Por suerte conocía el camino. Ella no tenía idea de dónde estaba la cuadra. Era un caballo muy listo. Se detenía en cada esquina y esperaba a que Evy mirase a una y otra calle. Cuando estaba libre el paso ella decía:

—Vamos, muchacho. —Si veía venir algún otro vehículo decía—: Un momento, amigo.

Así llegaron sin ningún percance a la cuadra, donde el caballo entró triunfante y ocupó su sitio en la hilera de carros.

Otros carreteros que estaban lavando sus carros se sorprendieron al ver una mujer con las riendas. Armaron tal alboroto que hasta el patrón acudió para enterarse de lo que pasaba. Ella le relató el incidente.
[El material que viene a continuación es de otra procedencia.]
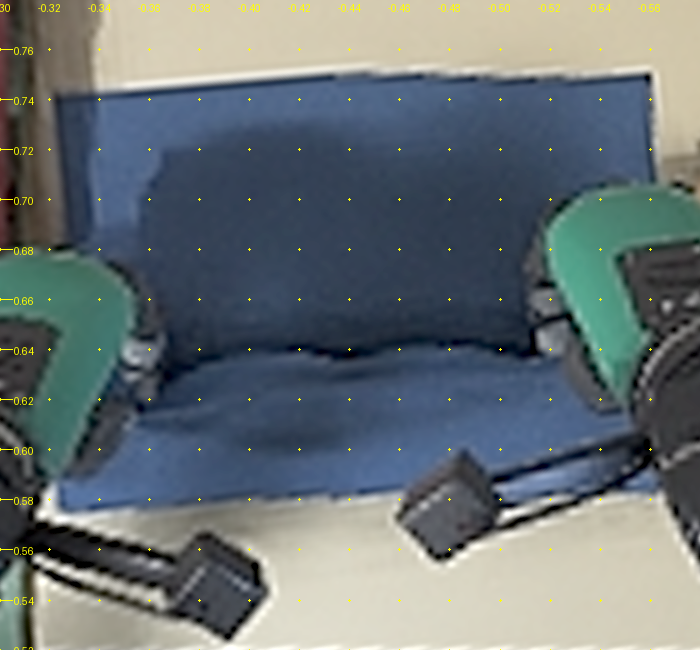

—Ya lo veía venir —comentó el patrón—. Flittman no podía tragar al caballo y el caballo no le podía tragar a él. Bien, bien, tendré que buscar a otro carretero.

Evy, temiendo que Willie perdiese su empleo, le propuso reemplazarle mientras él estuviera en el hospital. Dijo que como se repartía la leche antes de que amaneciera, nadie se enteraría. El patrón lanzó una carcajada. Ella le explicó lo que significaban para ellos los veintidós dólares semanales, y se empeñó tanto que él, viéndola tan bonita, menuda y valiente, se dejó convencer. Le dio una lista de la clientela y le dijo que los demás repartidores le cargarían el carro. Como el animal conocía el camino, la tarea no sería difícil. Uno de los repartidores sugirió que podría llevar el perro del establo para acompañarla y protegerla contra los rateros de leche. El patrón asintió y le recomendó que se presentara en la cuadra todos los días a las dos de la mañana. Evy fue la primera mujer que repartió leche en aquel distrito.

Lo hizo perfectamente. Los compañeros simpatizaban con ella y creían que rendía más que Flittman. A pesar de ser tan práctica, era suave y femenina y a sus compañeros les agradaba su forma dulce y queda de hablar. Y el caballo era feliz y cooperaba en todo lo que estaba a su alcance. Se detenía automáticamente delante de cada casa y no reanudaba la marcha hasta que su conductora se había instalado en el pescante.